If you’re still in the planning stage and haven’t committed budget yet, it’s worth pressure-testing the whole spend first — our breakdown of what it really costs to create an online course in 2026 puts platform fees in context with everything else.
The takeaway
Kajabi and Skool aren’t really competing for the same creator — they just look like they are. Kajabi is the right call when the course or product is the asset and you need a full marketing engine behind it. Skool is the right call when the community is the asset and engagement is the metric that pays your bills. Run your own revenue and traffic numbers through the four questions above before you commit, because switching later means rebuilding your home and moving your members.
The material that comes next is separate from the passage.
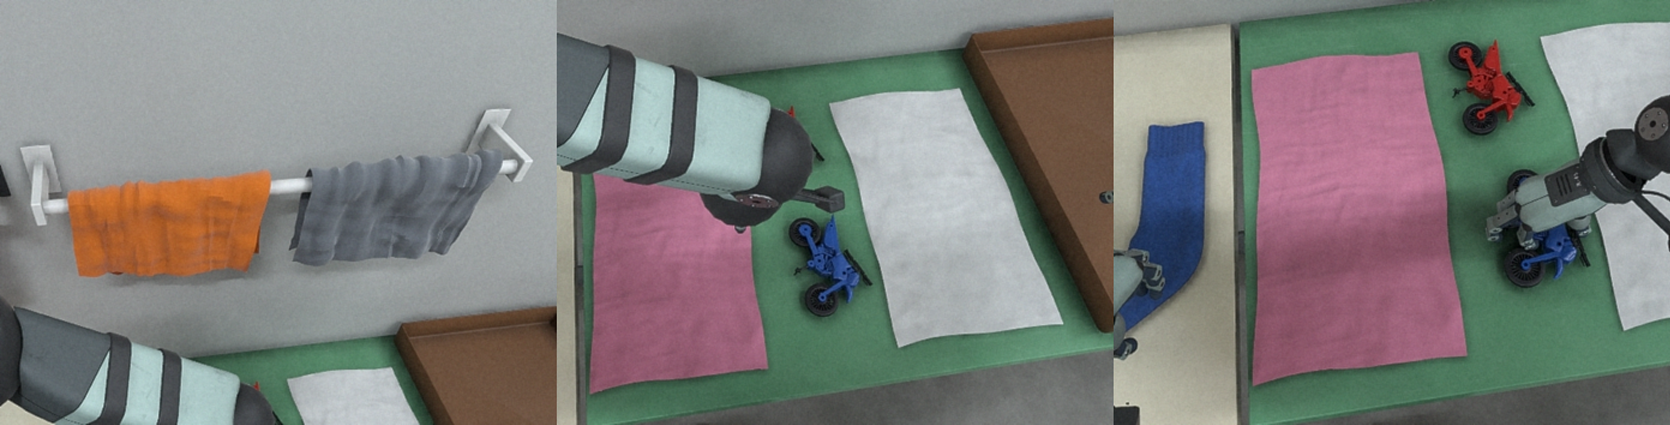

Want more honest creator-economics breakdowns like this one? Bookmark OnlineClassesClub and check back each week for new platform comparisons and course-creator playbooks.
Frequently asked questions
Is Skool cheaper than Kajabi in 2026?
For most creators, yes. Skool’s Pro plan is $99/month with a 2.9% + $0.30 transaction fee, while Kajabi starts at $69/month (legacy Kickstarter) or $149/month for Basic with 0% transaction fees. Below roughly $7,000–$8,000 in monthly sales, Skool is usually cheaper all-in despite its fee; above that, Kajabi’s zero-fee model becomes more competitive.
Can Skool replace Kajabi for selling courses?
Only partly. Skool hosts unlimited courses and a community, but it has no native email marketing, funnel builder, or website. If you rely on the platform to run your marketing and host your site, Kajabi is hard to replace. If you drive traffic from YouTube, a newsletter, or ads and just need a home to convert and host members, Skool can replace it.
Why did creators get upset about Kajabi’s 2026 pricing?
January 2026 was Kajabi’s first major pricing restructure in nearly a decade. Plan prices and tier caps changed, and many long-time users saw higher bills, which prompted real backlash in creator communities and pushed some to shop for cheaper all-in-one alternatives.
Which is better for a coaching or community business?
Skool. Its gamified feed — points, levels, and a leaderboard — is built for engagement and retention, which is what keeps memberships and coaching communities alive. Kajabi is the stronger pick when a structured course or multi-product catalog is the core asset rather than the community itself.